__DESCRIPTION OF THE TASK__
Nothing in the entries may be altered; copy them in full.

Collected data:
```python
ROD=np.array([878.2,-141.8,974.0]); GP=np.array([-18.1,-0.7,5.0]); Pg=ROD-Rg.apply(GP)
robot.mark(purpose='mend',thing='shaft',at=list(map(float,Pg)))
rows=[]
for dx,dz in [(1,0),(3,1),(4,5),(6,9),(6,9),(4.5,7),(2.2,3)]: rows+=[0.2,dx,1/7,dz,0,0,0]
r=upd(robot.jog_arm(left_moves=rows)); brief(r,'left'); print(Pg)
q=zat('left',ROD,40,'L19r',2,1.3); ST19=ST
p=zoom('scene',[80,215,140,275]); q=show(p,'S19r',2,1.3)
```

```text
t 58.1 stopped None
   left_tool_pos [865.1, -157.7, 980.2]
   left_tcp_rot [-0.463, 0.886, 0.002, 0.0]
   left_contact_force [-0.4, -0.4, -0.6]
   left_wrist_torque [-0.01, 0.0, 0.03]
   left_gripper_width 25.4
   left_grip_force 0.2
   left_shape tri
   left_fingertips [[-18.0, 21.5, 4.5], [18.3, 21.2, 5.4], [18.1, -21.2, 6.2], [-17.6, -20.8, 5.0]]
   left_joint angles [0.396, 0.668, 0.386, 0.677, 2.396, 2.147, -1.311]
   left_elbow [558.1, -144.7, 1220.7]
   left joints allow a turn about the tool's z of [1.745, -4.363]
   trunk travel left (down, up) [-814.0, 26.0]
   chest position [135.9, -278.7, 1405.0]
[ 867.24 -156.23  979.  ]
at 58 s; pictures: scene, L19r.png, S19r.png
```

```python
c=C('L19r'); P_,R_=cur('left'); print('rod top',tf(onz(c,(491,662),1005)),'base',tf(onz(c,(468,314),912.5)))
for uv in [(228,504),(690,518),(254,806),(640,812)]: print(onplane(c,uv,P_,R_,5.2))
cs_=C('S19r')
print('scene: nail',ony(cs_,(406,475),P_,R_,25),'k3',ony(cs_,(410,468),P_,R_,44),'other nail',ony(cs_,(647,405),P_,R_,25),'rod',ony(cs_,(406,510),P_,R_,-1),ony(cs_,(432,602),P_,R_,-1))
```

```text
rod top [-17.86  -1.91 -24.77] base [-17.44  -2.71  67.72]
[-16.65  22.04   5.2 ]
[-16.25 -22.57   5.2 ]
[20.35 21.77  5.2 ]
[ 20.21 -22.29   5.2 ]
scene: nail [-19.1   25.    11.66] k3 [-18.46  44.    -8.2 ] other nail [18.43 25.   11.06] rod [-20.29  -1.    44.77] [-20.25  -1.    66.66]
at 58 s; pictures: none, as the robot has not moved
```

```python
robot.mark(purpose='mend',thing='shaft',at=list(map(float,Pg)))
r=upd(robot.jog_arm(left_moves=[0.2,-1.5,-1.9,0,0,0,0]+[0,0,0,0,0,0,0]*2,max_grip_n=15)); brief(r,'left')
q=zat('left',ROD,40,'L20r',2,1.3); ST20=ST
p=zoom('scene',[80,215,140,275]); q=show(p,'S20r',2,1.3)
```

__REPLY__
```python
ROD=np.array([878.2,-141.8,974.0]); GP=np.array([-18.1,-0.7,5.0]); Pg=ROD-Rg.apply(GP)
robot.mark(purpose='mend',thing='shaft',at=list(map(float,Pg)))
rows=[]
for dx,dz in [(1,0),(3,1),(4,5),(6,9),(6,9),(4.5,7),(2.2,3)]: rows+=[0.2,dx,1/7,dz,0,0,0]
r=upd(robot.jog_arm(left_moves=rows)); brief(r,'left'); print(Pg)
q=zat('left',ROD,40,'L19r',2,1.3); ST19=ST
p=zoom('scene',[80,215,140,275]); q=show(p,'S19r',2,1.3)
```

```text
t 58.1 stopped None
   left_tool_pos [865.1, -157.7, 980.2]
   left_tcp_rot [-0.463, 0.886, 0.002, 0.0]
   left_contact_force [-0.4, -0.4, -0.6]
   left_wrist_torque [-0.01, 0.0, 0.03]
   left_gripper_width 25.4
   left_grip_force 0.2
   left_shape tri
   left_fingertips [[-18.0, 21.5, 4.5], [18.3, 21.2, 5.4], [18.1, -21.2, 6.2], [-17.6, -20.8, 5.0]]
   left_joint angles [0.396, 0.668, 0.386, 0.677, 2.396, 2.147, -1.311]
   left_elbow [558.1, -144.7, 1220.7]
   left joints allow a turn about the tool's z of [1.745, -4.363]
   trunk travel left (down, up) [-814.0, 26.0]
   chest position [135.9, -278.7, 1405.0]
[ 867.24 -156.23  979.  ]
at 58 s; pictures: scene, L19r.png, S19r.png
```

```python
c=C('L19r'); P_,R_=cur('left'); print('rod top',tf(onz(c,(491,662),1005)),'base',tf(onz(c,(468,314),912.5)))
for uv in [(228,504),(690,518),(254,806),(640,812)]: print(onplane(c,uv,P_,R_,5.2))
cs_=C('S19r')
print('scene: nail',ony(cs_,(406,475),P_,R_,25),'k3',ony(cs_,(410,468),P_,R_,44),'other nail',ony(cs_,(647,405),P_,R_,25),'rod',ony(cs_,(406,510),P_,R_,-1),ony(cs_,(432,602),P_,R_,-1))
```

```text
rod top [-17.86  -1.91 -24.77] base [-17.44  -2.71  67.72]
[-16.65  22.04   5.2 ]
[-16.25 -22.57   5.2 ]
[20.35 21.77  5.2 ]
[ 20.21 -22.29   5.2 ]
scene: nail [-19.1   25.    11.66] k3 [-18.46  44.    -8.2 ] other nail [18.43 25.   11.06] rod [-20.29  -1.    44.77] [-20.25  -1.    66.66]
at 58 s; pictures: none, as the robot has not moved
```

```python
robot.mark(purpose='mend',thing='shaft',at=list(map(float,Pg)))
r=upd(robot.jog_arm(left_moves=[0.2,-1.5,-1.9,0,0,0,0]+[0,0,0,0,0,0,0]*2,max_grip_n=15)); brief(r,'left')
q=zat('left',ROD,40,'L20r',2,1.3); ST20=ST
p=zoom('scene',[80,215,140,275]); q=show(p,'S20r',2,1.3)
```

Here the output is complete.